King Richard cheered the hanging jig of John Ball with all the others present. A merry dance it was. Most hilariously funny. The executioner was very experienced, very competent. The traitor was still very much alive when he was cut down.
De’ath the executioner carried the condemned to the quartering table. He thre
w water into the condemned’s face, slapped his cheeks until he came round, choking. He showed the wicked sharp sickle he would use to cut the private parts, to open the belly.
John shuddered at the glinting weapon, closed his eyes, he could feel nothing as he heard a voice incant the prayer for the dying: ‘God of power and mercy, you have made death itself the gateway to eternal life. Look with love on me your dying brother, and make me one with your Son in his sufferings and death, that sealed with the blood of Christ, I may come before you free of sin.’
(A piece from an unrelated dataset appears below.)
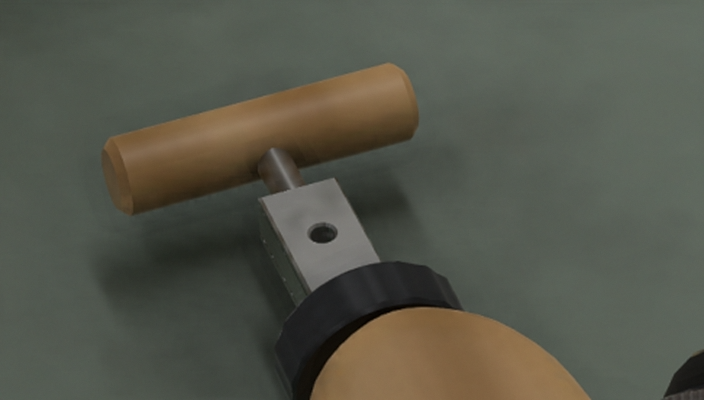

King Richard smiled as the priest shrieked like a pig when the executioner castrated the Mad Priest, sliced his belly open and drew out his entrails. He enjoyed the knowledge that the traitor was still conscious as his guts were tugged out and burnt before his eyes in a brazier.
De’ath the executioner removed all the condemned’s organs and burnt them on the brazier, even after the traitor was dead. Then he cut off his head.
Hallelujah! King Richard rejoiced in the spectacle of Ball’s headless corpse being hacked into quarters with an axe, knowing that it would be denied Christian burial in sacred ground and the pieces would be disposed of in a way the King saw fit – sent to the four corners of the Kingdom to serve as a warning to all his people. Obey your king. Obey your rightful lords!
The King sets up a Royal Commission to resist disturbers of the peace, Thursday, 20th June, in the Year of Our Lord, 1381
This commission much comforted those faithful to the King but alarmed, quite deservedly, the wicked. Those rebels who had enjoyed the centre of the stage were now forced to seek hiding places, while the lawyers who had fled from the fury of the mob now dared return from their caves. The former now waited in silence, fearing the judgement and justice to be enforced on them; the latter lost their fear and joyfully prepared to avenge their injuries. However, the rebels were not yet reduced to such fear in every part of the country. In Essex, where the madness had its original roots, the rebels again assembled in a great crowd at Billericay. Trusting too much in their own strength and deceived by their own pride they determined either to enjoy the liberty they sought by violence or to die fighting for it.